This phrase drives me crazy.
“Real women don’t…”
It’s the limiting nature of it- and the implication that we need to define “real.”
This has been on my mind since I was in a meeting with a couple other women fly anglers earlier today, and we were talking about how different we can be. Women are wildly different and fascinating creatures. 🙂 We can’t be limited by statements like that!
We currently live in a world of memes, where everyone can go to a website, toss text on top of a photo, and you can share it with the world.
“Real women don’t work.”
“Real women don’t stay at home.”
“Real women don’t use formula.”
I’m thinking specifically of a time when I heard someone say, “Real women don’t fish in a bikini.”
Trust me- there’s a bikini bottom under there (I was fishing with my friend, Chris, who took the photo, so I wasn’t naked!). I don’t know about you, but I’m not a virtual woman. I exist.
Technically, they didn’t say it- they typed it, and I didn’t hear it- I read it. It was online, in a forum for women anglers. Written by another woman angler.
Being online didn’t make it any easier for me to “hear,” but I’m sure it made it easier for them to “say.”
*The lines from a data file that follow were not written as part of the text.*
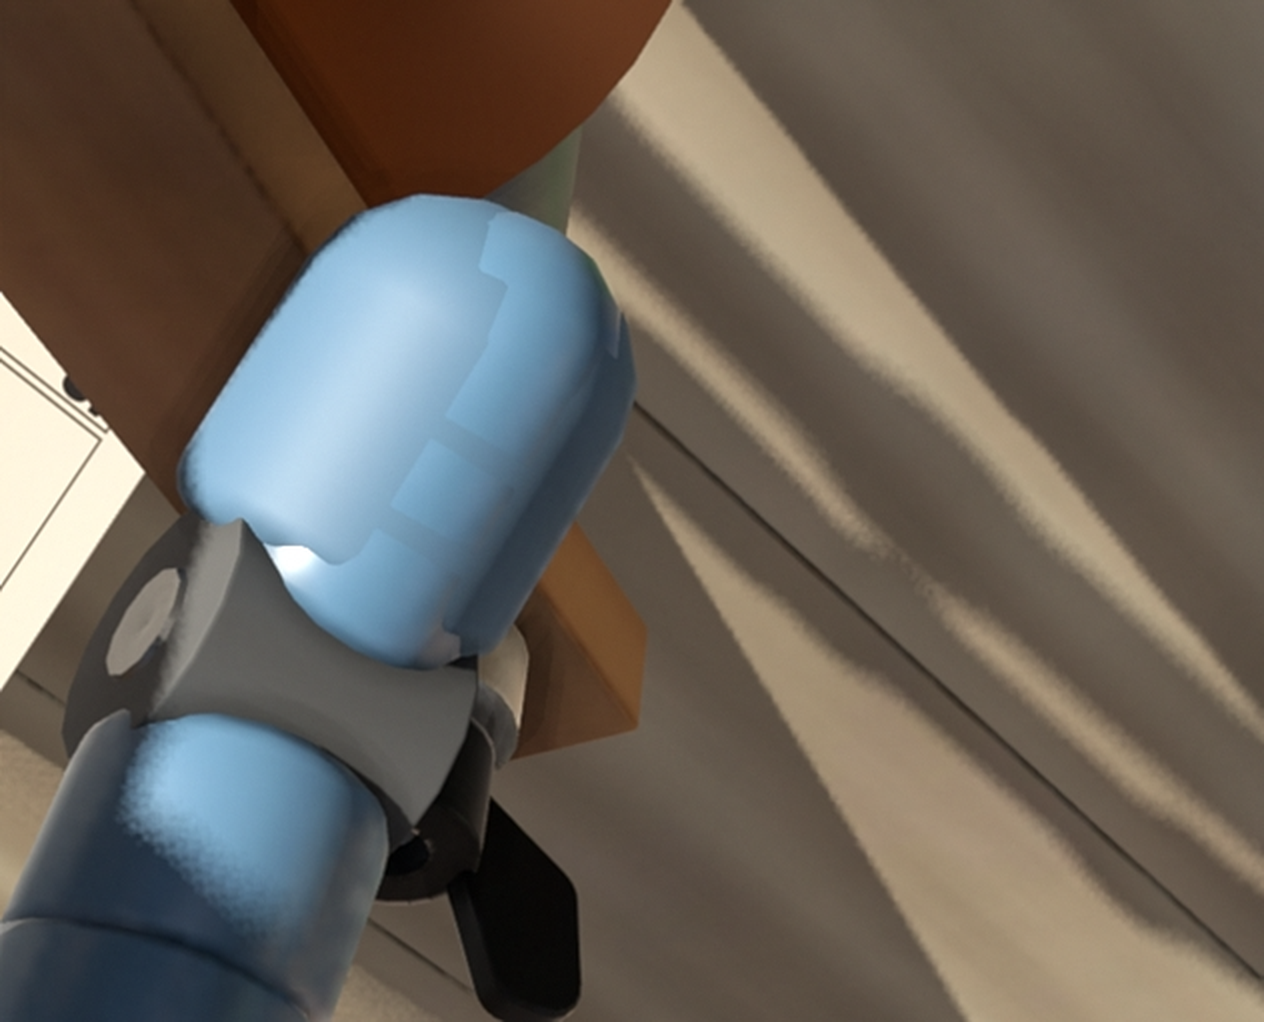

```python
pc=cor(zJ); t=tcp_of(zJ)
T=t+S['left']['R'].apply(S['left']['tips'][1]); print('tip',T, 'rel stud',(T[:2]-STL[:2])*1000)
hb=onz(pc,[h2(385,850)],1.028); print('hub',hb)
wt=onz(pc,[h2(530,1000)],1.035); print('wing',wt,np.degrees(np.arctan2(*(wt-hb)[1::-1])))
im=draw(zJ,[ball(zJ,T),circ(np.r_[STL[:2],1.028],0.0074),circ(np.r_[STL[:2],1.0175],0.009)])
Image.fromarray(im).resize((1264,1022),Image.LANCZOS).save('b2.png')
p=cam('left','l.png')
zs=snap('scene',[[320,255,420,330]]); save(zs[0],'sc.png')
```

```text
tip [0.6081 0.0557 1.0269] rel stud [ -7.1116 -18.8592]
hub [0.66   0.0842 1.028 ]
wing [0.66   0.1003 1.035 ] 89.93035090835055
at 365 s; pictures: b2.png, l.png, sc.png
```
I’ve had a couple gigs where I’ve been paid to talk about/work with/give presentations on being a woman in fly fishing. I embrace my girly-girl nature, because I don’t feel any need to hide it. I am who I am! 🙂
I wonder if the woman who typed that statement realized that there are plenty of women who are anglers who are wearing bikinis. I caught a fish. I wore a bikini. What’s the big deal? Why the need to tear me (and others) down? Is that even the intent of the statement? I have a hunch that it was meant to empower the women who fish but DON’T wear a bikini while they’re out there. In that case, we need to find a new way to bond as a group.
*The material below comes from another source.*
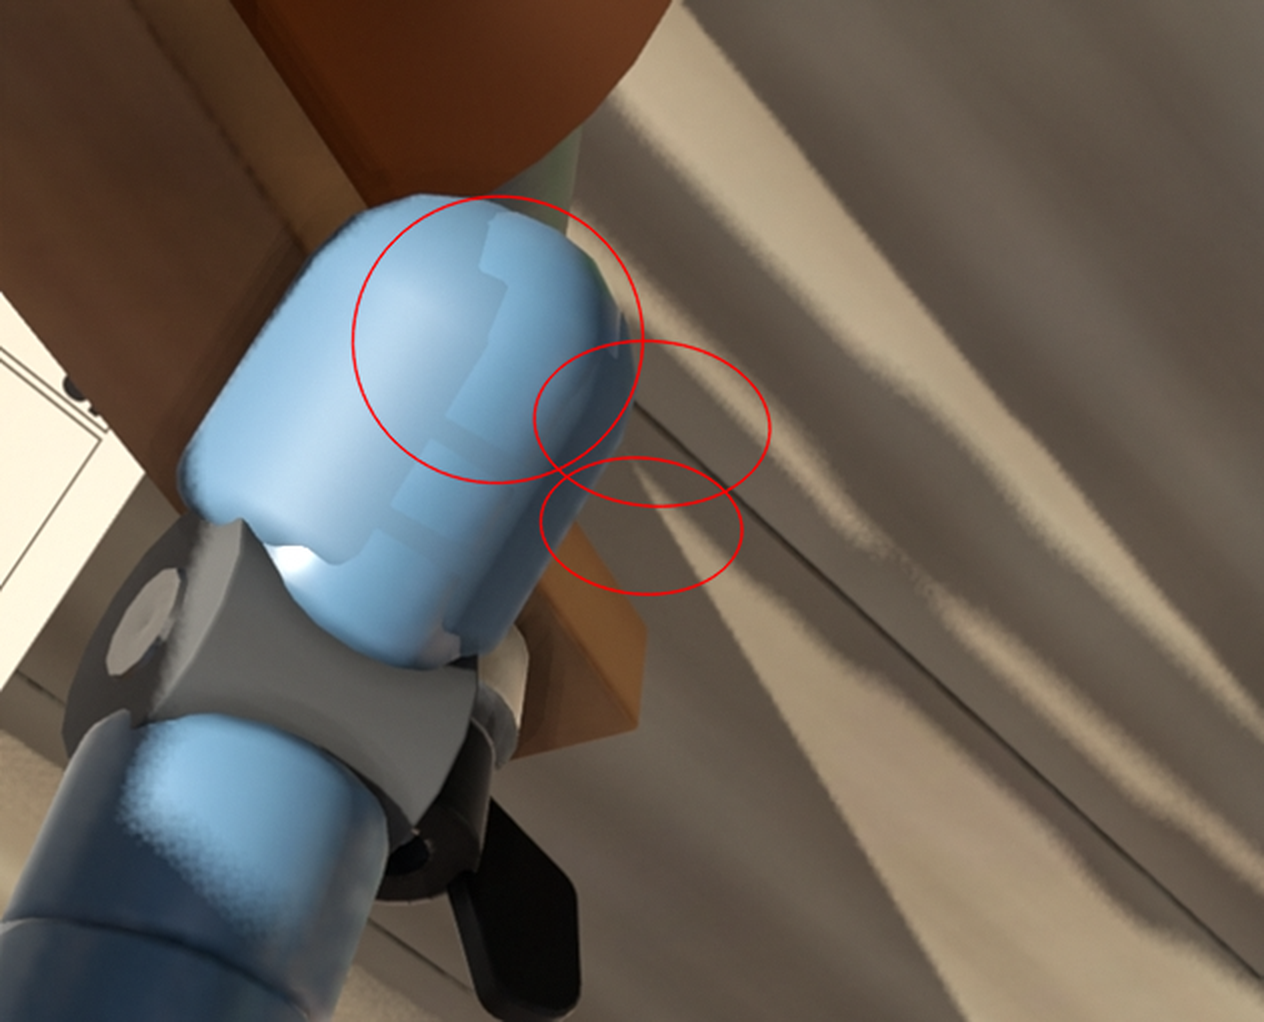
The more I think about it, and the more I look at this draft before I click ‘publish,’ the more I’m convinced that we have all had an experience like this, with a different word.
Real _______ don’t_______.
One example was from the start line of a marathon. I can’t remember which one it was for sure- probably my fourth or fifth (I’ve done nine, as of now). I had my headphones on, but my music wasn’t playing- I was waiting to hear the national anthem play. I typically run in tank tops, Mizunos, my Garmin, and a running skirt. Here’s an example of one of my skirts, taken by one of Brian’s BFFs, Lem.
(And yes, Brian was very excited to be finishing this race!)
There were two women standing behind me, and we were all nervously shuffling and keeping warm, as it was a chilly, early race morning. I heard them comment to one another on my pink skirt… “Real runners don’t wear skirts.”
Were they kidding me? How many marathons would I need to run before I became a “real” runner?
The worst part about me overhearing their honest judgement of me was the doubt that I felt. They didn’t know I could hear them, so they told me exactly what they thought about my outfit. I don’t look like your typical distance runner, and I let their opinion of my outfit change the way I felt about myself in that race. It took me five miles to shake off that negativity!
These examples of women judging other women are just a couple, among many.
Women: please stop tearing each other down! We need to build our community. I’d love to see us lifting each other up.
If there’s anything that I’ve learned in my time as an entrepreneur and adventurer, it’s that you can’t let negative and judgmental statements get you down. Figure out what it is that you want, make a good plan, dedicate yourself, then… you do you!